In addition to unloading, delivery and application equipment, many auxiliaries are available to help develop a complete integrated dispensing solution for your adhesives and sealants.
One of the most prevalent concerns when bonding materials is how to get a strong bond between mismatched substrate surfaces. Generally, when bonding like materials, there are adhesives available that will strongly bond the two surfaces at the interface of the substrates. However, in many manufacturing scenarios the need to bond different materials with very dissimilar physical and chemical properties frequently arises. For example, a reasonably rigid material such as polycarbonate (PC) may need to be bonded to a more elastic polyethylene (PE) material. Since the chemical makeup of these materials is quite different, they will tend to bond differently to various adhesives. A certain adhesive may bond well to the PC, but not well – if at all – to the PE, and vice versa.
There are methods to chemically treat the surface of one or both of the materials using primers, solvent cleaners or degreasers. While many of these chemical methods work quite well, they require the use of materials that may expose the manufacturer to dangerous or toxic matter. Such materials may also require expensive or time-consuming disposal methods. Most importantly, many toxic or dangerous materials cannot be used in the manufacture of medical devices that are implanted in the human body.
Other mechanical means, such as sanding or corona/flame treating, are also used to get a strong adhesive bond. However, of all the surface treatment methods, plasma has a proven application and manufacturing history helping bond dissimilar materials including metals and various plastics. It can reduce manufacturing time and costs by potentially eliminating the need for primers. Stronger bonds from plasma can be a combination of several plasma processes. Depending on the process gas selected, plasma can clean, activate and roughen the surface to optimize the strength and quality of the bond by enhancing the physical and chemical aspects of the bond.
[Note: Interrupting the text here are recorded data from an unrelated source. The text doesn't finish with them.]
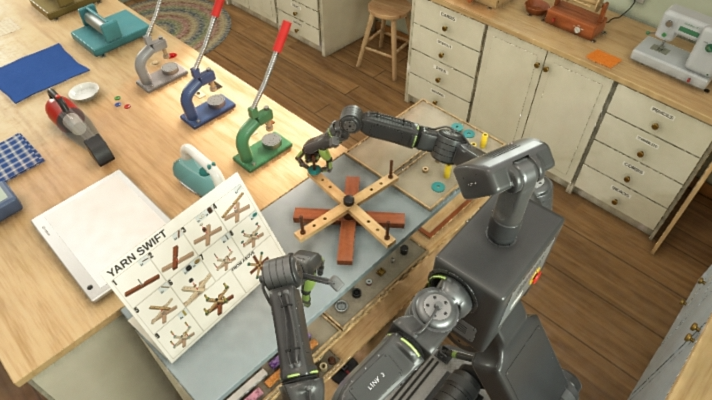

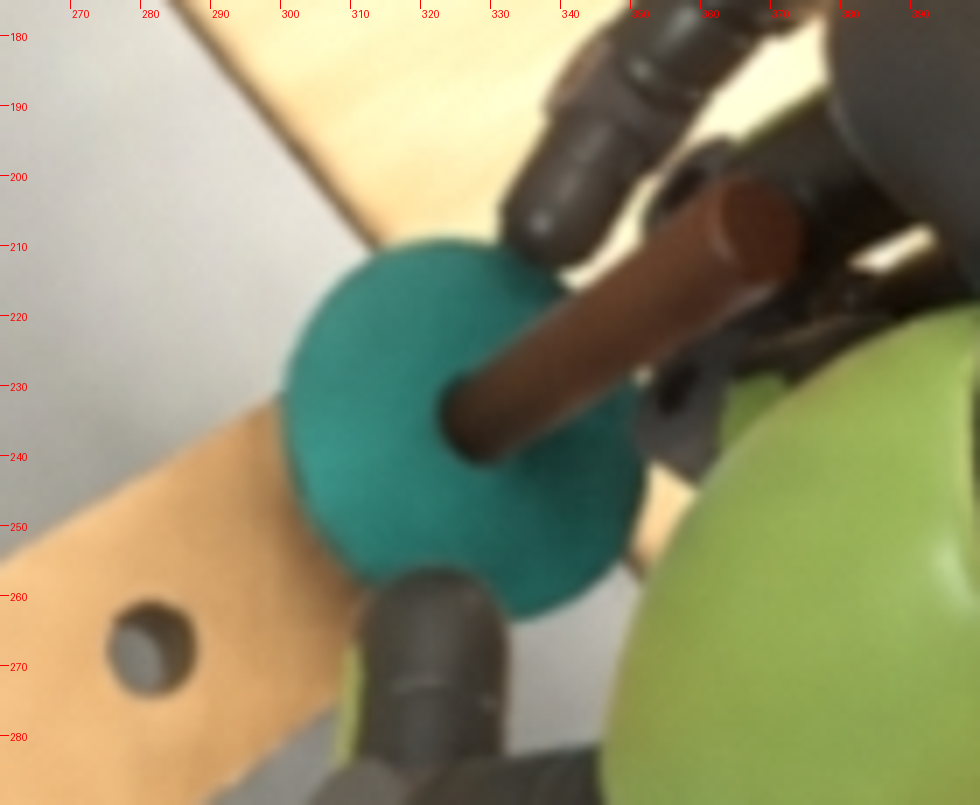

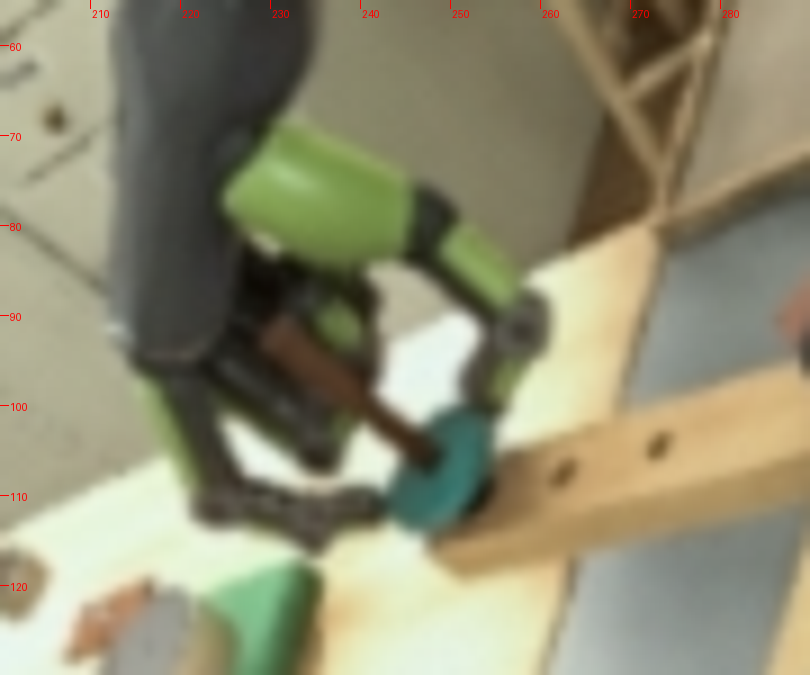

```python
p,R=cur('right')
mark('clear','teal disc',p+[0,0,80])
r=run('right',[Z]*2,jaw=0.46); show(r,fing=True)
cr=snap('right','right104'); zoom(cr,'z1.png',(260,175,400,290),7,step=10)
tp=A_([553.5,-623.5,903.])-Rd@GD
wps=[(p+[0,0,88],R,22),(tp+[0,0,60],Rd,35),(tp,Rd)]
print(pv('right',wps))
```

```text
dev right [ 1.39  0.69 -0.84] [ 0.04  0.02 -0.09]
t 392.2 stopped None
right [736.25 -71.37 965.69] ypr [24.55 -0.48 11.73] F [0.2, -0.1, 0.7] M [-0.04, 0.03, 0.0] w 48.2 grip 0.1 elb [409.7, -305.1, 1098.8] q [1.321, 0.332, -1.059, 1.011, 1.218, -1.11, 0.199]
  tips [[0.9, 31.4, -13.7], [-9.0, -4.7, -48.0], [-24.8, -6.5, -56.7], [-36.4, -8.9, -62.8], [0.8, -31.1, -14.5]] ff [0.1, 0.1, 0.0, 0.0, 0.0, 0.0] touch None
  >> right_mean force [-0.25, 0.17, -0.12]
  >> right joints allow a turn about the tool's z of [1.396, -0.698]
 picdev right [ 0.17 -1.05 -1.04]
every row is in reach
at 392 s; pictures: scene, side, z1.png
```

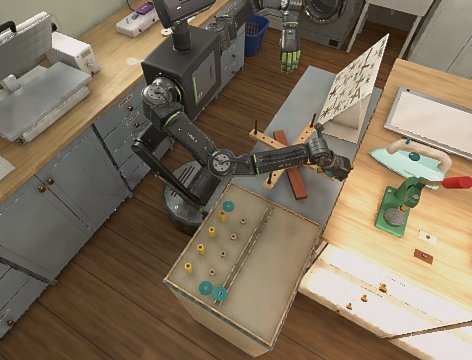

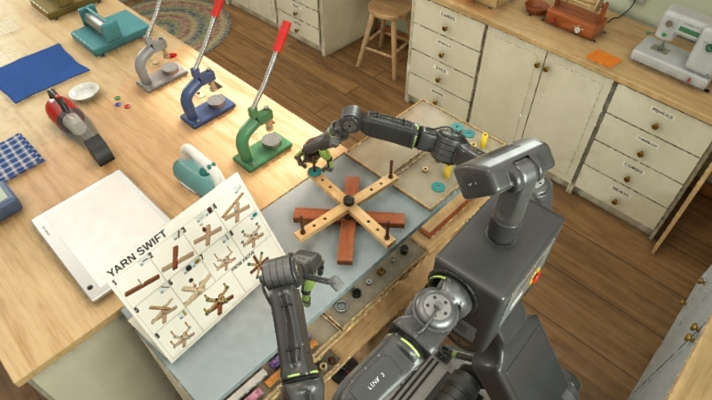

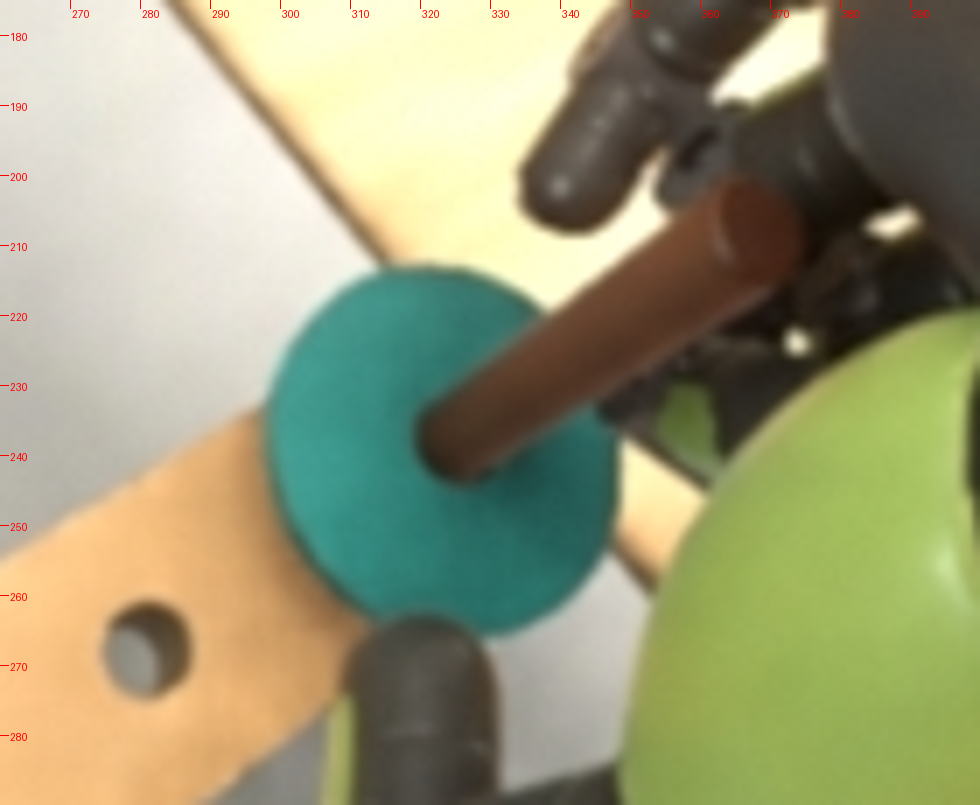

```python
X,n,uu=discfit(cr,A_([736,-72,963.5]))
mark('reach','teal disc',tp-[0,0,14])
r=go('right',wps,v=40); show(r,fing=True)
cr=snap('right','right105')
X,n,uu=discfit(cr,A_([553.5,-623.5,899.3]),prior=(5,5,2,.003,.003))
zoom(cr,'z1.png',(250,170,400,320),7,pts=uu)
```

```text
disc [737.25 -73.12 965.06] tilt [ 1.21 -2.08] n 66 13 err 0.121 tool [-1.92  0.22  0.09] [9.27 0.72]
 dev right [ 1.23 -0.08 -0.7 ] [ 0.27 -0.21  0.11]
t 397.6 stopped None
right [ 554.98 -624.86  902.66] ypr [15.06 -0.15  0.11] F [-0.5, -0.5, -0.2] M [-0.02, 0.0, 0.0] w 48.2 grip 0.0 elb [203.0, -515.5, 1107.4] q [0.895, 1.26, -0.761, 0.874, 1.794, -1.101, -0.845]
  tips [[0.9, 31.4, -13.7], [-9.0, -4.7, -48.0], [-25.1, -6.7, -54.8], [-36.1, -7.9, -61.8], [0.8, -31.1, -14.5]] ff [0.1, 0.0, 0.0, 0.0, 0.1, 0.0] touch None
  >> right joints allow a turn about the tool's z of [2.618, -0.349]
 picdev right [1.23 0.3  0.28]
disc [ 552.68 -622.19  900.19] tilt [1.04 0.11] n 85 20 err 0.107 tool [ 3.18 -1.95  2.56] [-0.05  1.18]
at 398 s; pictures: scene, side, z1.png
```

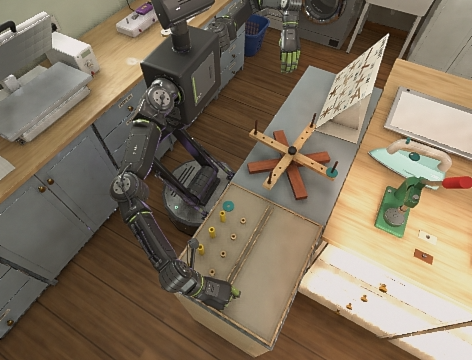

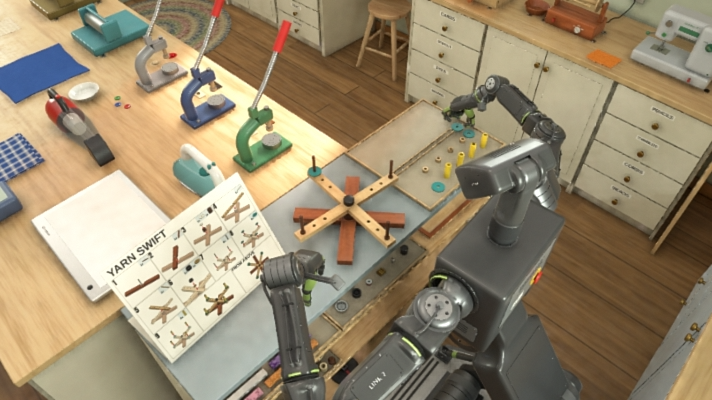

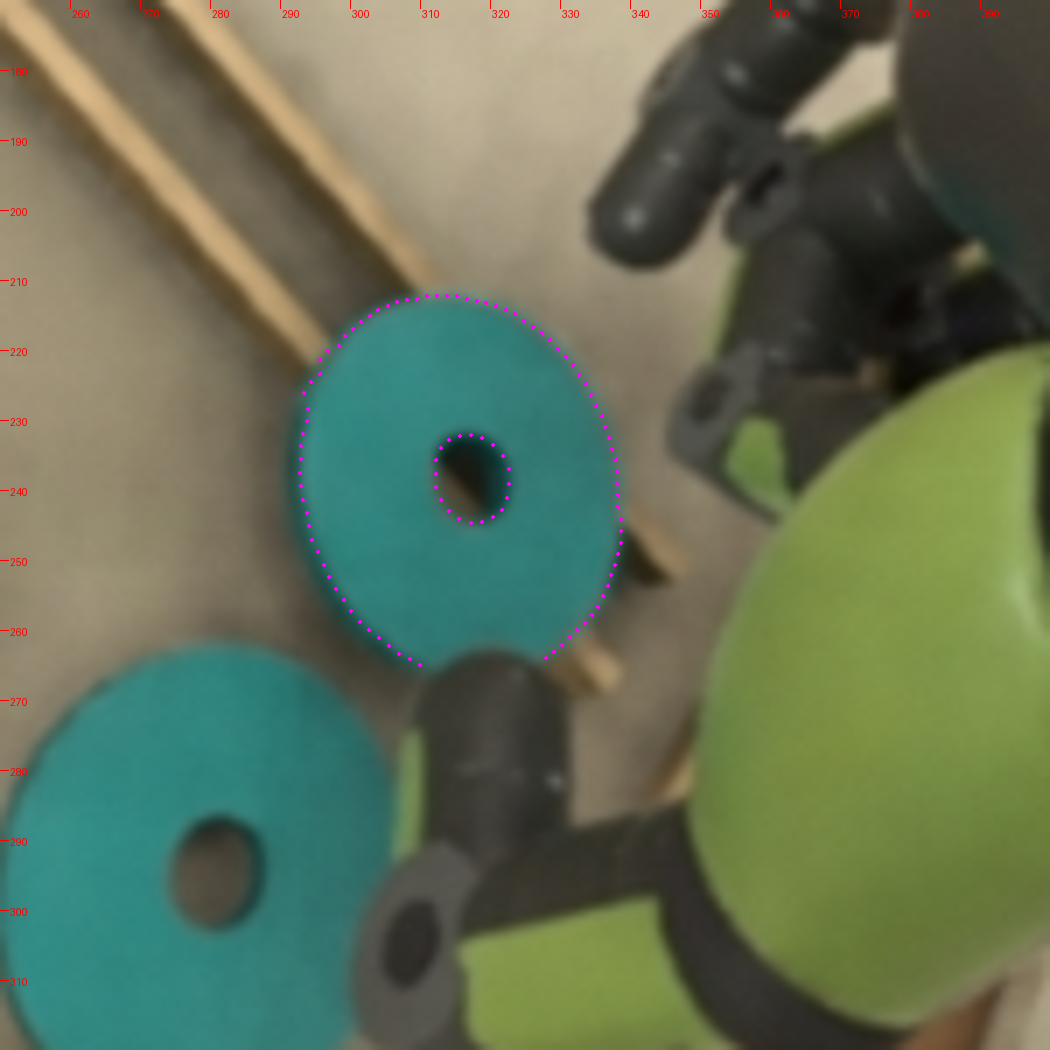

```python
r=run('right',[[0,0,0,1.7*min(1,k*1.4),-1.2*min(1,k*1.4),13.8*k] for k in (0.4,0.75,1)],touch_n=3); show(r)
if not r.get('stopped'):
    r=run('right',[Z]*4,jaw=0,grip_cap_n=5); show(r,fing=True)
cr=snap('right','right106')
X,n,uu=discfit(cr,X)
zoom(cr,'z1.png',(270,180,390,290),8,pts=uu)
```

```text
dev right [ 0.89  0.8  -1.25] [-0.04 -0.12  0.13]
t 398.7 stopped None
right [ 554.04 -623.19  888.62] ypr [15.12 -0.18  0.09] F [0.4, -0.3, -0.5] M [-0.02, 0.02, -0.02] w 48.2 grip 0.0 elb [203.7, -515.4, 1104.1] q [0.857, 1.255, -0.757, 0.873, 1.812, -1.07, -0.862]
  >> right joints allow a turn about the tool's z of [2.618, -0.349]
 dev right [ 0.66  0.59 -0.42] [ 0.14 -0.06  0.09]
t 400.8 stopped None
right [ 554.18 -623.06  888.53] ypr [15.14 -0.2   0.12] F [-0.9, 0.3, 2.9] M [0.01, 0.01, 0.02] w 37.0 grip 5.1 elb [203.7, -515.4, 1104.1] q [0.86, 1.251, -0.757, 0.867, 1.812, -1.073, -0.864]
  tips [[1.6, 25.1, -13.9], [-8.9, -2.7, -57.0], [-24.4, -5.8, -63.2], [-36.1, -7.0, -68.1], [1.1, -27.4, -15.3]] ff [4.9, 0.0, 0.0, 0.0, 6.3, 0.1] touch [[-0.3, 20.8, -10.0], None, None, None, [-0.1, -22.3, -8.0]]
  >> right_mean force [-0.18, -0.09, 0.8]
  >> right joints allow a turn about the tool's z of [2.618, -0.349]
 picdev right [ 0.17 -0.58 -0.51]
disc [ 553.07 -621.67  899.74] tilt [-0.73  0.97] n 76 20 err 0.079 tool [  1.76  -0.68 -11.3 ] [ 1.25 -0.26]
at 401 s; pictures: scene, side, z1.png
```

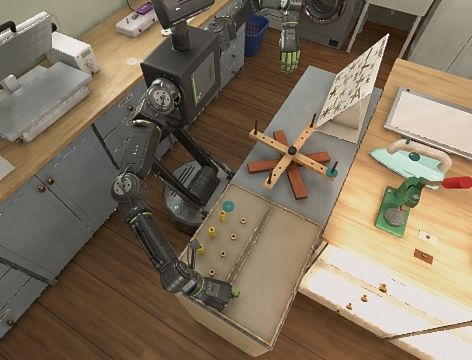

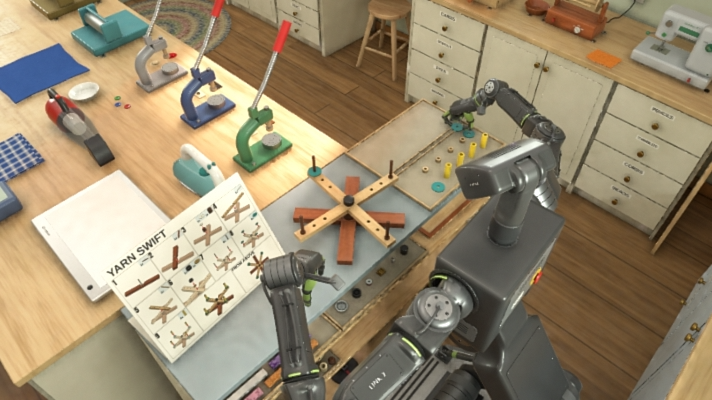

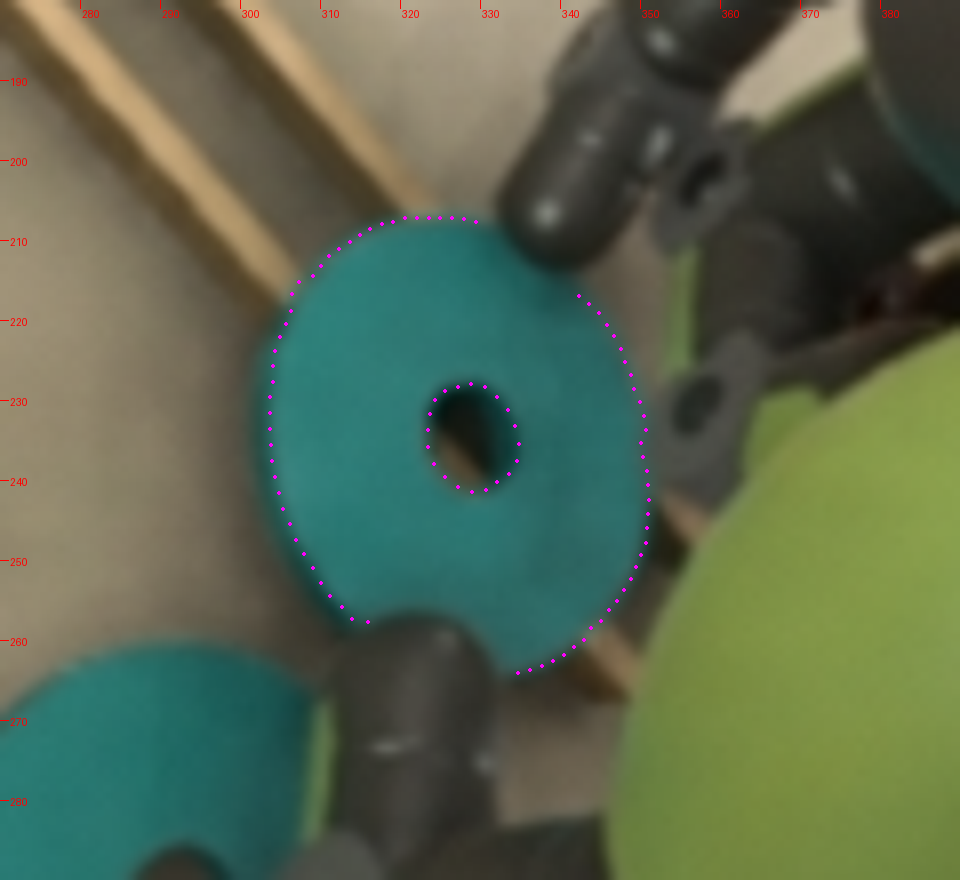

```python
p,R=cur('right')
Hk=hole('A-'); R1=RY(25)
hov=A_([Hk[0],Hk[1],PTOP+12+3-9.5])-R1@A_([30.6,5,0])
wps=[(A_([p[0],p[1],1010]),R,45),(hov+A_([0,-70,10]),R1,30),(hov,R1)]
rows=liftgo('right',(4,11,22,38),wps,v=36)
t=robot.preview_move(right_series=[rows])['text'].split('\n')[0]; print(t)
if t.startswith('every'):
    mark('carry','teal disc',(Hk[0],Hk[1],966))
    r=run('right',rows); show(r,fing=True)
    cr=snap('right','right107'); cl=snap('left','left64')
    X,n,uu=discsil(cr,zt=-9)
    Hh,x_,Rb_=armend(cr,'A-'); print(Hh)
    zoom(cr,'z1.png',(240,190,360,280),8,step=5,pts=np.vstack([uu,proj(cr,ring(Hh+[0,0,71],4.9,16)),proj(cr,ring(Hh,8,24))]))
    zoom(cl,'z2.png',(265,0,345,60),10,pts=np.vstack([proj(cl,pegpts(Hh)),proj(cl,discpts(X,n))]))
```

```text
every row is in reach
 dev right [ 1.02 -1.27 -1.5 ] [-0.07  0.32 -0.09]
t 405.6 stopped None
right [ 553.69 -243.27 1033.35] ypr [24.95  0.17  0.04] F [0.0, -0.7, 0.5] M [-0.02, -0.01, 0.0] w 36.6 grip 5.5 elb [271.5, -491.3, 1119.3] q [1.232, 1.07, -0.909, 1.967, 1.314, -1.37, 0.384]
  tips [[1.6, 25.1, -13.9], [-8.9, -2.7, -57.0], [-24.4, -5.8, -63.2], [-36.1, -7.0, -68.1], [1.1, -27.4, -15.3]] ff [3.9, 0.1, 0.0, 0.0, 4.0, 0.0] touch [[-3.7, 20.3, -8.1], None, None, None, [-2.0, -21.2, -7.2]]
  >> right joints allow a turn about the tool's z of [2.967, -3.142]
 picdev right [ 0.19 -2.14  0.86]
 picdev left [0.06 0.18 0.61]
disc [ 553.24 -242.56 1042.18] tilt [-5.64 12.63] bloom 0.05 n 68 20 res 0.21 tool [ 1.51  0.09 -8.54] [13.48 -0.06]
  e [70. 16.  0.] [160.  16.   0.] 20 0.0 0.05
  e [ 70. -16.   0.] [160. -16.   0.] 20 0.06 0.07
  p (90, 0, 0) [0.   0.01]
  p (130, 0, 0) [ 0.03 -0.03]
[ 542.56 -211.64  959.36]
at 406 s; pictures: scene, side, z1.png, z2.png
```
Adhesives and sealants all require curing after application. As production requirements for faster turnaround, increased line speeds, greater productivity and improved efficiency have become more demanding, manufacturers are increasingly looking for the best curing solution.
Ovens and EB/IR methods can be employed to provide adequate curing of a substrate. However, ultraviolet (UV) curing systems are emerging as the most reliable, durable and cost-effective for a wide range of products. Whether the product is wood, plastic, glass or other heat-sensitive substrate, UV curing systems deliver greater application flexibility with a range of precisely focused and flood reflector geometries. They emit no ozone. Dichroic-coated temperature stable glass reflectors provide cooler operation, and no internal gasketing virtually eliminates the possibility of arcing.
Foaming systems produce homogenous foam material by mixing inert gas with typical flowable sealants. The gas expands to create a closed-cell foam as the material is manually or robotically applied to components. As a result, foaming systems typically deliver 40-50 percent gas content of mixture, providing economical material usage, faster cure time of materials and reduced gasket weight.
The system processes and dispenses a variety of high-performance materials, including silicones, urethanes and plastisols at elevated or ambient temperatures. No chemicals are used in the foaming process so foamed sealants retain their basic physical properties, such as temperature and chemical resistance. The gas content of the foamed material can be adjusted to control material durometer, compression set resistance and flexibility.